I have a binary dependent variable dataset to be inputted into a pre-trained logistic regression model.
I need to choose an appropriate cutoff threshold $P$ such that for a data point $x_i$ with output probability $p_i$, if $|0.5 - p_i| < P$ then the classification of $x_i$ is considered unreliable and a null-call is returned.
Generally there a several competing metrics for determining the appropriate threshold $P$, the main three I came up with are:
The accuracy of the null-call data points, i.e. those $x_i$ such that $|0.5 - p_i| < P$.
The accuracy of the kept data points, i.e. those $x_i$ such that $|0.5 - p_i| \geq P$.
The proportion of data points which will be null-called.
Obviously I would like metrics 1 and 3 to be as small as possible, and metric 2 to be as large as possible.
After some thought, here is the best visualization I could come up with:
As you can see, the x-axis is transformed to metric 3, rather than just the threshold $P$, that way you can get a to scale sense of how much of a penalty you pay in null-calls by shifting farther to the right.
In general you're looking for x-values where there is a large gap between the green and red lines, and thus the naive choice would be the degenerate threshold $x=0$, however since a binary classifier is only useful when it does better than random choice, there's no downside to choosing a null-accuracy as high as $0.5$, and since you get a kept-accuracy boost at the null-accuracy $0.5$ trough (at approximately $x=0.05$), this is clearly the optimal choice.

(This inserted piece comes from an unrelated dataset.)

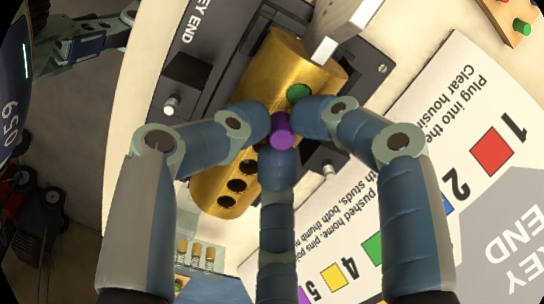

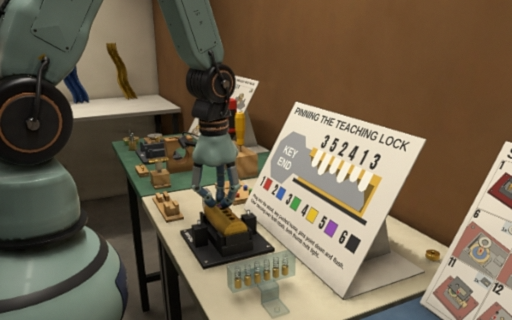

The one thing I don't like about this plot is that the scales of the accuracies both seem poorly chosen, and for different reasons (which makes it extra difficult to find a y-axis scale which would work for both).
For the null-accuracy line, there's no reason to ever keep a region of data points where the average classification accuracy in that region is 50% or less. Unfortunately the graph makes it look like there's a significant difference between a null-accuracy of 0% and 50%, when in reality there's no important difference.
For the kept-accuracy line, the graph makes it look like the jump in kept-accuracy at around $x=0.05$ is small and thus no big deal, when in reality it is a big deal.
Anyways, I'm curious if anyone has any suggestions for improving this visualization, or even completely different alternative visualizations. I was thinking maybe some variation of an ROC curve might work, but I couldn't come up with a variation which I felt worked as well as the above visualization.